10 サンのささやかなこだわり
巨大な廊下は天井と梁から落とされた埃や塵で酷く汚れてしまっていた。
だが、この程度は掃除魔法使いサンには問題にならない。こびりついていない埃や塵は簡単に”風“の魔法を操り、集められるからだった。

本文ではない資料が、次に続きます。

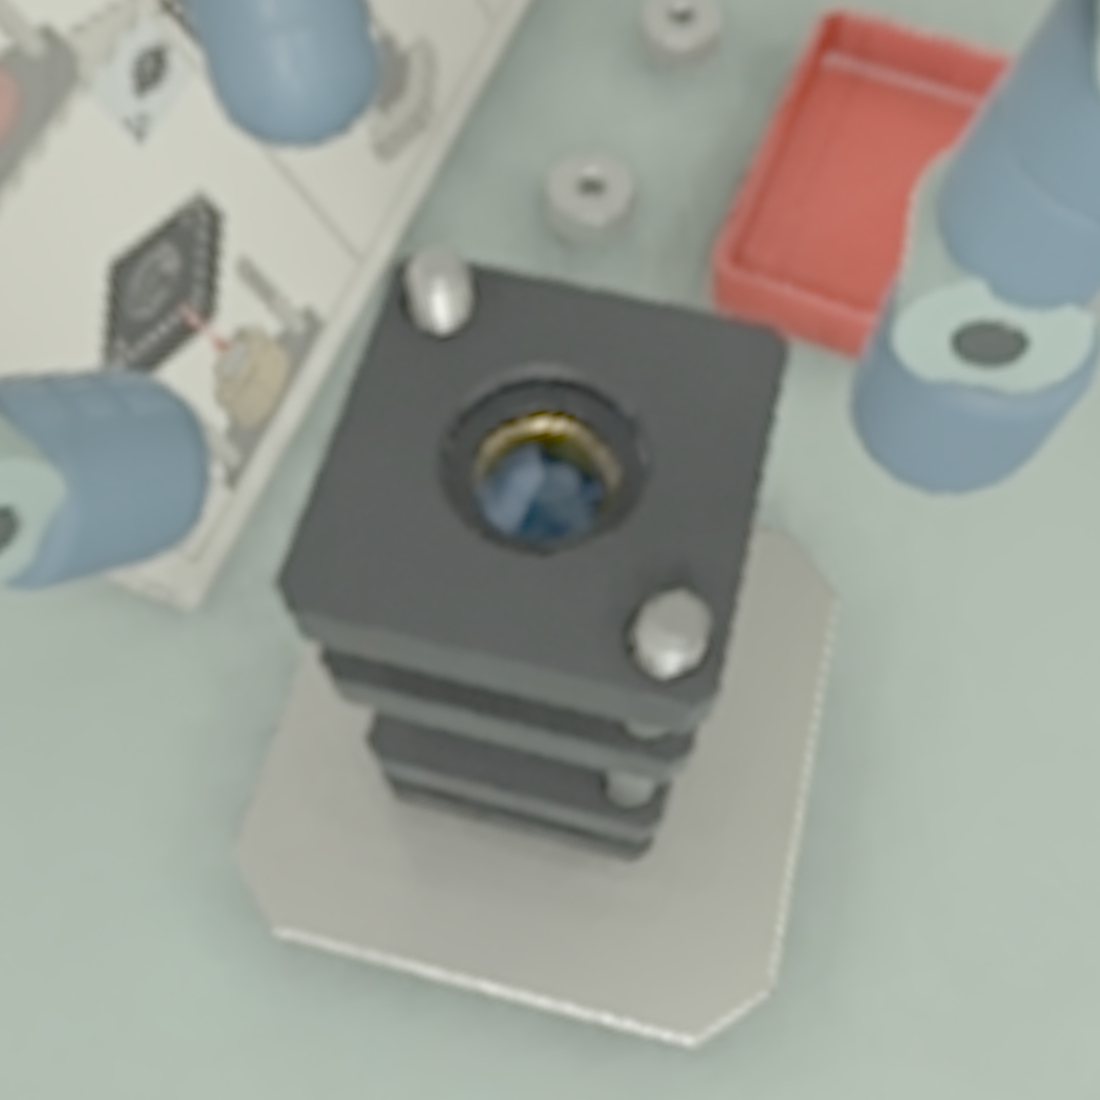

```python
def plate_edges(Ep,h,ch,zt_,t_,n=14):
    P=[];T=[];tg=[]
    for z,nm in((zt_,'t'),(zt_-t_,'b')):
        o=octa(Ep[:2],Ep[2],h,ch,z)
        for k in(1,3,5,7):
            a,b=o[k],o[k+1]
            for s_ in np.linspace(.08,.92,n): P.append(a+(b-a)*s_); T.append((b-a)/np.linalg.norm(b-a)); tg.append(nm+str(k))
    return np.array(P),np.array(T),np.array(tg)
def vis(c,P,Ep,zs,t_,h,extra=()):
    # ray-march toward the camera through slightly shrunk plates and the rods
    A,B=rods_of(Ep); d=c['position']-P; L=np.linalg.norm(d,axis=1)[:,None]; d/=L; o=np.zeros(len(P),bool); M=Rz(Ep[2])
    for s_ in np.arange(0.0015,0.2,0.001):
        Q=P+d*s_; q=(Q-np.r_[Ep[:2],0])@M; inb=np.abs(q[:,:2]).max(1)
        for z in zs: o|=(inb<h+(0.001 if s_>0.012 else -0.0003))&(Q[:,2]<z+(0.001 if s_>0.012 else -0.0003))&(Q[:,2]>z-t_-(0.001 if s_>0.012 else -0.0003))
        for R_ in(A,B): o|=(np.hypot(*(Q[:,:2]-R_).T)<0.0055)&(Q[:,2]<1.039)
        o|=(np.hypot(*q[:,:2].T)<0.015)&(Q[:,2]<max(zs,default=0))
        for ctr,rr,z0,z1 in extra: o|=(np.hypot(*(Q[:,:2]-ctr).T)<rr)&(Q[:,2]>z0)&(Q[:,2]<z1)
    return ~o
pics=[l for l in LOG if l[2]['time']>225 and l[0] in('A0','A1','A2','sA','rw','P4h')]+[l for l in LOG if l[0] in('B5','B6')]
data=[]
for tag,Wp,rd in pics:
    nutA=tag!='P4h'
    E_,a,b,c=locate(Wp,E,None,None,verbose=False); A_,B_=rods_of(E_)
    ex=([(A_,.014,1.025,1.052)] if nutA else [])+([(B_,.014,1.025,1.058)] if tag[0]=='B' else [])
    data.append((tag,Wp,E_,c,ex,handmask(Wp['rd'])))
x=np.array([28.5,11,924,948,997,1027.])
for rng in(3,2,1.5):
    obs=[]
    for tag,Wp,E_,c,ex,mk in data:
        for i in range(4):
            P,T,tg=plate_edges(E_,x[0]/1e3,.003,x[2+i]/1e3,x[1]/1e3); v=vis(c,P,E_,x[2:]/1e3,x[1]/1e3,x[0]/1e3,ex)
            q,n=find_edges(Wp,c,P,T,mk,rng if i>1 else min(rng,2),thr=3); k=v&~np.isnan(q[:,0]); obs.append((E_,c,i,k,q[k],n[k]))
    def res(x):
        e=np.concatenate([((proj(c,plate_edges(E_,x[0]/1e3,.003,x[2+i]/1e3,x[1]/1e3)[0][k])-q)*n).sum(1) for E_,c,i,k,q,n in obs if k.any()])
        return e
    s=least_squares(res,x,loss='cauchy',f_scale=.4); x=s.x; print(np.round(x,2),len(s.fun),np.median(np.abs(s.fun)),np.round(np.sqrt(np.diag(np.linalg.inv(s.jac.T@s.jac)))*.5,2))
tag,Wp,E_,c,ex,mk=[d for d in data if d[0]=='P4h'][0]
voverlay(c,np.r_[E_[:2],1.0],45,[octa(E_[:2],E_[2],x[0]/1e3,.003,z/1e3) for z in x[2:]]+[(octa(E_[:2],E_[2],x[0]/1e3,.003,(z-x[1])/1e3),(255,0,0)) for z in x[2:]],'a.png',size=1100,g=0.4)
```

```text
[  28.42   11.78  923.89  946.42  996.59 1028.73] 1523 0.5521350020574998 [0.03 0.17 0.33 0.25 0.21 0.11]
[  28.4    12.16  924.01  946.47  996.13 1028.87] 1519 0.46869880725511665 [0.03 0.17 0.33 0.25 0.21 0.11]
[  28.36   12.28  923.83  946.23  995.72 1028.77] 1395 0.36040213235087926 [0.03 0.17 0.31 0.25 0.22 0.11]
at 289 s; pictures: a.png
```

まずは酷く散らばった埃を大まかに集めることから始める。廊下の端から端まで埃をいたずらに舞い上げないよう気を付けながら埃と塵を集めていく。廊下の終わり、謁見の間までたどりつく頃には埃の塊は凄まじい量になっていて、布団でもつくれそうだなどとサンは思考を遊ばせる。
ちなみに、サンにとっては慣れたものだが、埃を舞い上げずに“風”で集めるというのはなかなかに難しい技術だ。単に風をぶつければ埃が酷く舞い上がるばかりで散らかる一方になってしまうので、風の強さと指向性を慎重に操作しつつ、回転させて埃を球状にまとめる。
繊細な魔力操作が問われる難題なのであった。一般的には魔法使いでも箒を使った方が早いのである。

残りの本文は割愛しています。